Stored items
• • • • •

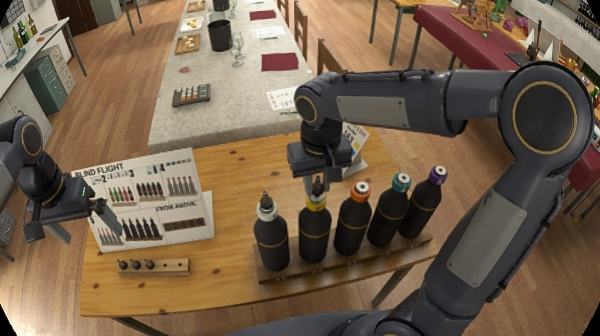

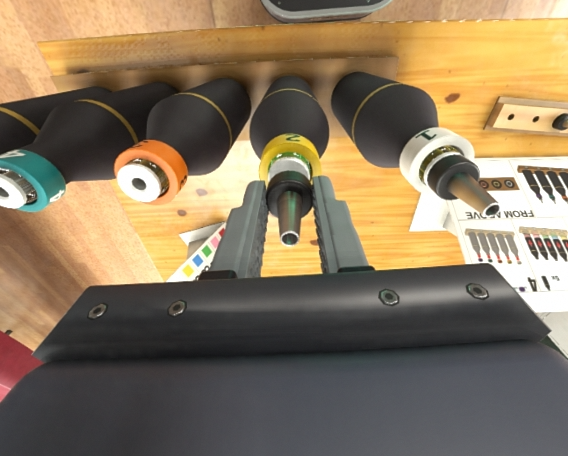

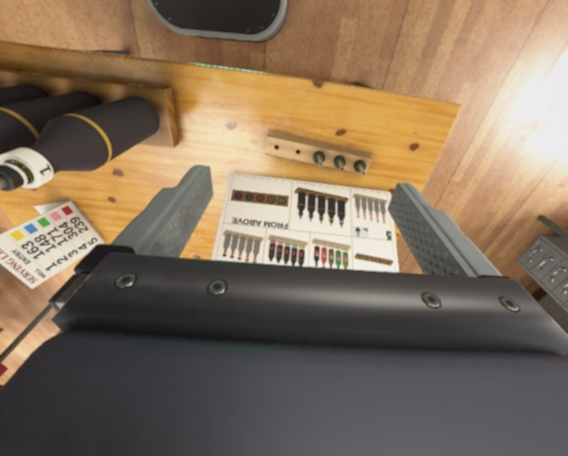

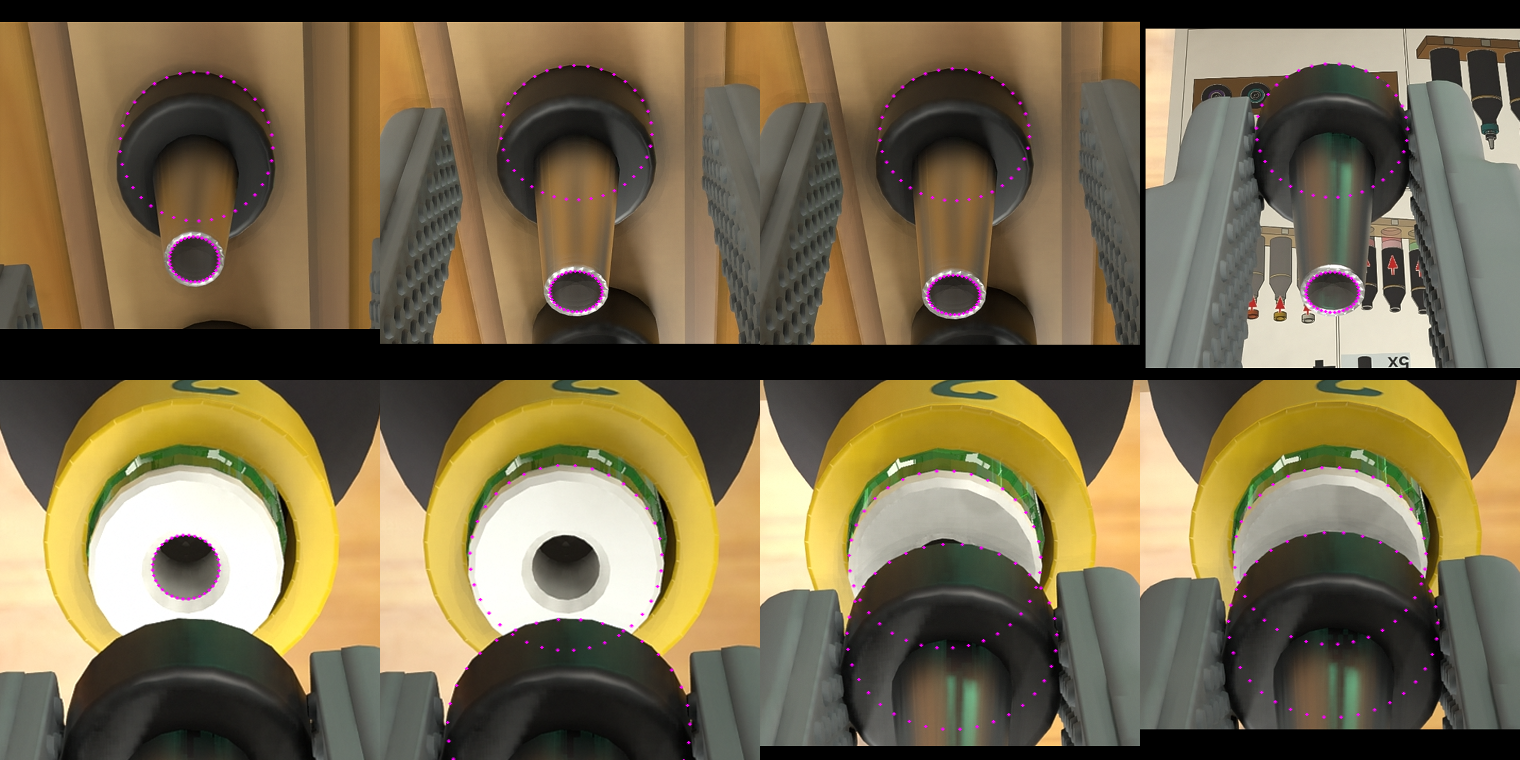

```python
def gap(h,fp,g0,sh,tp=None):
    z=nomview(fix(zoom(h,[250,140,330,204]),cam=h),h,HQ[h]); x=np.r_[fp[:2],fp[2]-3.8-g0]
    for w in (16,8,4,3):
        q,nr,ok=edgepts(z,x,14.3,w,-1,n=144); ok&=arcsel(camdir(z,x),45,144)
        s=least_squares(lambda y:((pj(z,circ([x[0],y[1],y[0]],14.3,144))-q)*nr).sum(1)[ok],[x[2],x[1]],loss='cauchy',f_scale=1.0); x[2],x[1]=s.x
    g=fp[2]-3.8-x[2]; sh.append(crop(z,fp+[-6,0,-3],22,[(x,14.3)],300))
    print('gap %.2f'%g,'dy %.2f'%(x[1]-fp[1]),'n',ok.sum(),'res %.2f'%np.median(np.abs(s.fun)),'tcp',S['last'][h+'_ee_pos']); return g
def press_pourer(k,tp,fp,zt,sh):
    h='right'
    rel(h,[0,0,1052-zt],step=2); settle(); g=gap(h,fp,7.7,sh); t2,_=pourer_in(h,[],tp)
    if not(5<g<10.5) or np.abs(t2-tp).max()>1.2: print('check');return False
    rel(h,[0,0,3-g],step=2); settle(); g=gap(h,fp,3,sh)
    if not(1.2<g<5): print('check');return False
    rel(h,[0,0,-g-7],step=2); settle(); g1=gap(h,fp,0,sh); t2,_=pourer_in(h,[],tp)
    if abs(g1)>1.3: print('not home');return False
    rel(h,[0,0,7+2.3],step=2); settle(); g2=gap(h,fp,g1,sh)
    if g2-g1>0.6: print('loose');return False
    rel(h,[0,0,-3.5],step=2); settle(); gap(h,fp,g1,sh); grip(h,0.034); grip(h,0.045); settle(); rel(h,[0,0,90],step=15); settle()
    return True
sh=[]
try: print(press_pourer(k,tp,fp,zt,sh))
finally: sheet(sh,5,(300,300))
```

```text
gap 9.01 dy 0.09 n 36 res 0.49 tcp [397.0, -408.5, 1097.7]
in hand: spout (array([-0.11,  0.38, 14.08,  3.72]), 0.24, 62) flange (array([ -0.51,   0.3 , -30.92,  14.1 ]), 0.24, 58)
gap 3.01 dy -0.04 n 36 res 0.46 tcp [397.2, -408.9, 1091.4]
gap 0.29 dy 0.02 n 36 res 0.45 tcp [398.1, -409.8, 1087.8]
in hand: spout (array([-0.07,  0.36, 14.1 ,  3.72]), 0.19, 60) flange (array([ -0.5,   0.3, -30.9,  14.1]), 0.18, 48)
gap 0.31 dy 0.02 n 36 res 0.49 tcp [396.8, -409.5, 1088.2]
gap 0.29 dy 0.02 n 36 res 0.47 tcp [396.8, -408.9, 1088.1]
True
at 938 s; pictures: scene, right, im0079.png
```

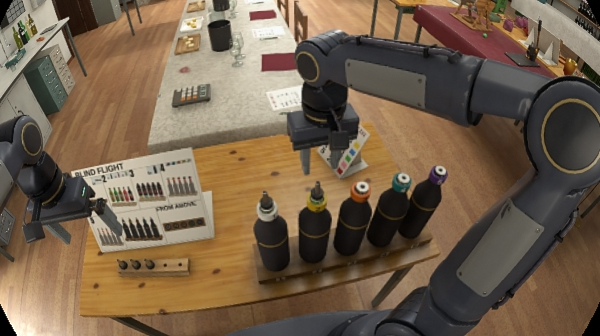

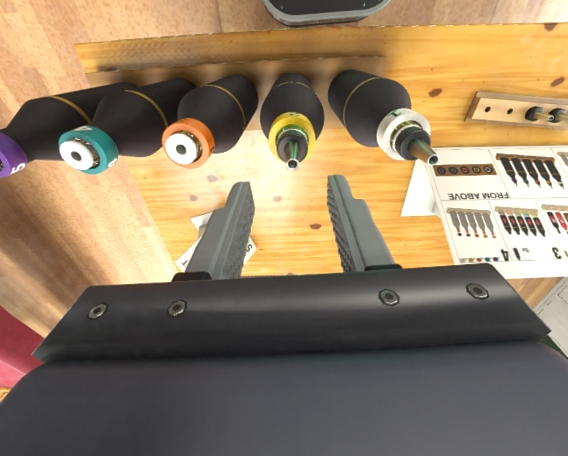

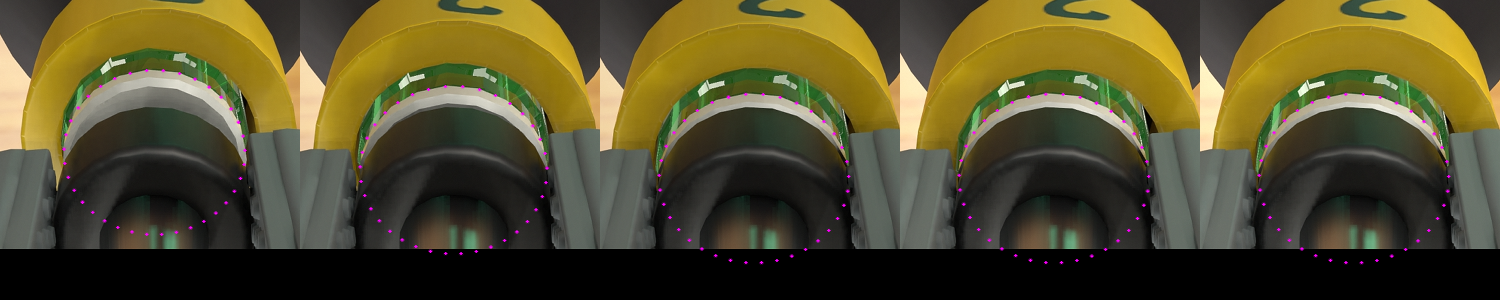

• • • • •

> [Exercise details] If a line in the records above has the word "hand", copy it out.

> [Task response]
in hand: spout (array([-0.11,  0.38, 14.08,  3.72]), 0.24, 62) flange (array([ -0.51,   0.3 , -30.92,  14.1 ]), 0.24, 58)
in hand: spout (array([-0.07,  0.36, 14.1 ,  3.72]), 0.19, 60) flange (array([ -0.5,   0.3, -30.9,  14.1]), 0.18, 48)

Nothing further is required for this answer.